Karen ErnstThis is a guest blog from Karen Ernst. Karen is the mother of three boys and a military wife.  She sometimes teaches English and enjoys advocating for and working with children. She is the co-leader of Voices for Vaccines and one of the founders of the Minnesota Childhood Immunization Coalition.

The preschool class party was one of the last hurrahs for my then five year old. The entire family attended, including our ten-day old newborn, whose only interest was nursing. His lack of other interests turned out to be good fortune because another mother-son duo at the party were contagious with chicken pox and began showing symptoms the day after the party. Had the mother held my newborn or the child played with him, the results could have been fatal for our son.

Having immunized my older child, who played with his contagious friend, I was relieved that no one in our home contracted chicken pox and no one passed it on to our new baby.

While I was angry when the mother revealed that she’d purposely left her son unvaccinated against chicken pox, I felt proud that I had chosen well, I had protected both my children, and I had understood and agreed with what public health officials had proposed: that children need the varicella vaccine. I had both done what I was supposed to, and nothing bad happened. So that’s the end of the story, right?

Obviously, it’s not the end of the story. Unfortunately, this was not the last mother I met who felt that this vaccine or that vaccine or every vaccine was unimportant or unsafe or just plain dumb.
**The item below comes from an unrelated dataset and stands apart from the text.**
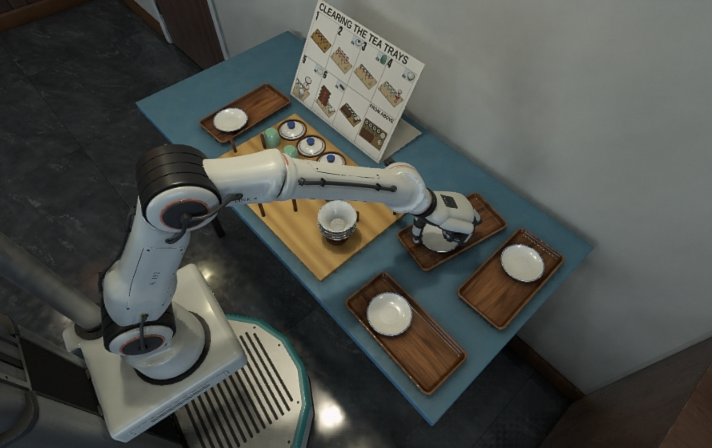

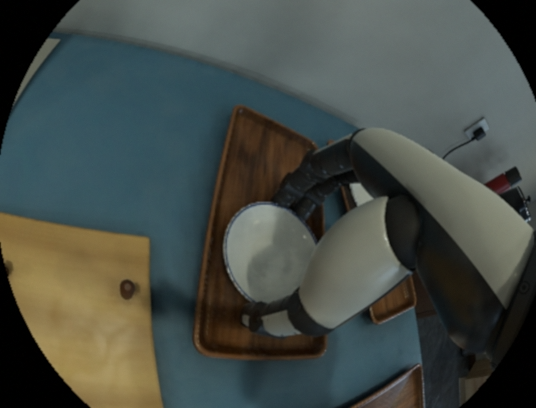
People passed their opinions from parent to parent without regard to the facts, and sometimes their opinions endangered my child’s and my community’s health. I wanted parents to feel as responsible to the community my children were growing up in as I did. At first, I wondered why doctors and people working in public health couldn’t get the message through. I wondered if they were really reaching parents or knew how to craft their message. From my standpoint, it felt like they indeed were doing their jobs.

I have always been grateful to those who work to keep our children safe and healthy, and I have long relied on them and their dedication to our communities. So what was the deal with all these vaccine-hesitant parents? I realized, over time, that I was the one not doing my job, that for too long I had been complacent. I had been happy to vaccinate my children and had not worried about the anti-vaccine message broadcast on the news or the mom who was convinced organic foods were all her children needed to prevent disease. I let them have their thing, and I had mine. I could only do my part to protect my children and my community.

The 2011 measles outbreak  was a game-changer for me. Children in our community were sickened by measles for no reason other than their parents’ unfounded fears about autism and the lies that connected it to vaccines. I realized that I needed to protect my community against not only measles, but also the lies about autism and vaccines that had circulated for too long from parent-to-parent like its own disease.

Parents can no longer be complacent. It is our job to bring our children in to be immunized, but it is also our job to be sure that the story told about vaccination is truthful. For that reason, I am one of the parents behind Voices for Vaccines. We are working to help parents speak up for immunization by getting the tools they need to advocate for them. In order for our children to live in healthy communities, we must take on our share of the responsibility to make those communities healthy. We must not allow space for misinformation or untruthfulness. It’s time for our voices to be heard. Please join us and work to keep your community and mine safe from vaccine-preventable disease.